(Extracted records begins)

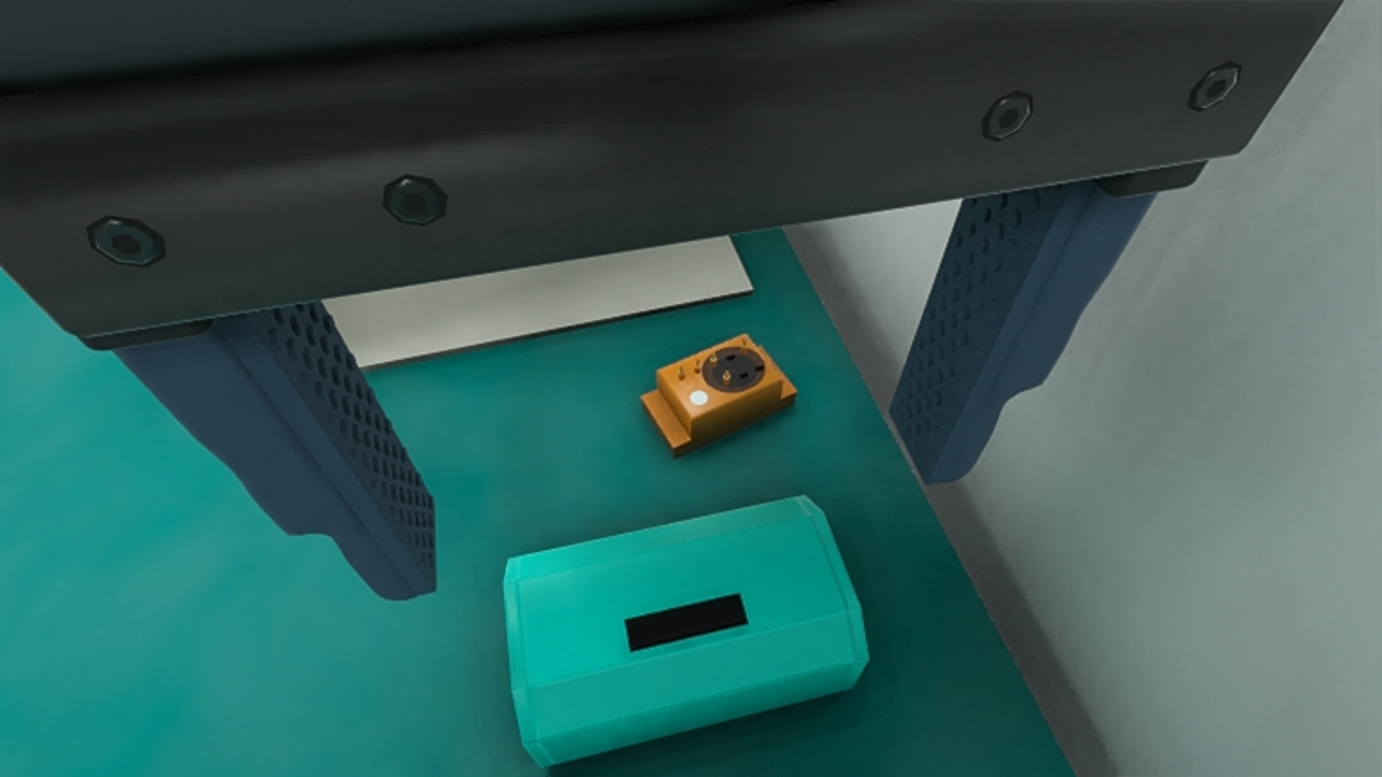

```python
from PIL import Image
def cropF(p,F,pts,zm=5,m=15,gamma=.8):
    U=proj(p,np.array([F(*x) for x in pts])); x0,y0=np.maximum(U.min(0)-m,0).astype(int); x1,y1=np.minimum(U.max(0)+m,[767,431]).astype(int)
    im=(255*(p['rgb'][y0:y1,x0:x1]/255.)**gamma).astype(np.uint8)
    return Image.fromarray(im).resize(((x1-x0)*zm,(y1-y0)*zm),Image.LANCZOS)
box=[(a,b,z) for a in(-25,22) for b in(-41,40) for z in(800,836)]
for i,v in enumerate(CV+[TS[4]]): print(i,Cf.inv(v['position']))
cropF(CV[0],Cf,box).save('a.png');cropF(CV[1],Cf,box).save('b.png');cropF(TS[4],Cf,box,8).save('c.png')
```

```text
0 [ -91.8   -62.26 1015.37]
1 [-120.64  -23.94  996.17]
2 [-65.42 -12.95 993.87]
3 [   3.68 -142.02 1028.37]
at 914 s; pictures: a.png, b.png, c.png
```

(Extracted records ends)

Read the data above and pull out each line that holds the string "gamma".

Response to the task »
def cropF(p,F,pts,zm=5,m=15,gamma=.8):
    im=(255*(p['rgb'][y0:y1,x0:x1]/255.)**gamma).astype(np.uint8)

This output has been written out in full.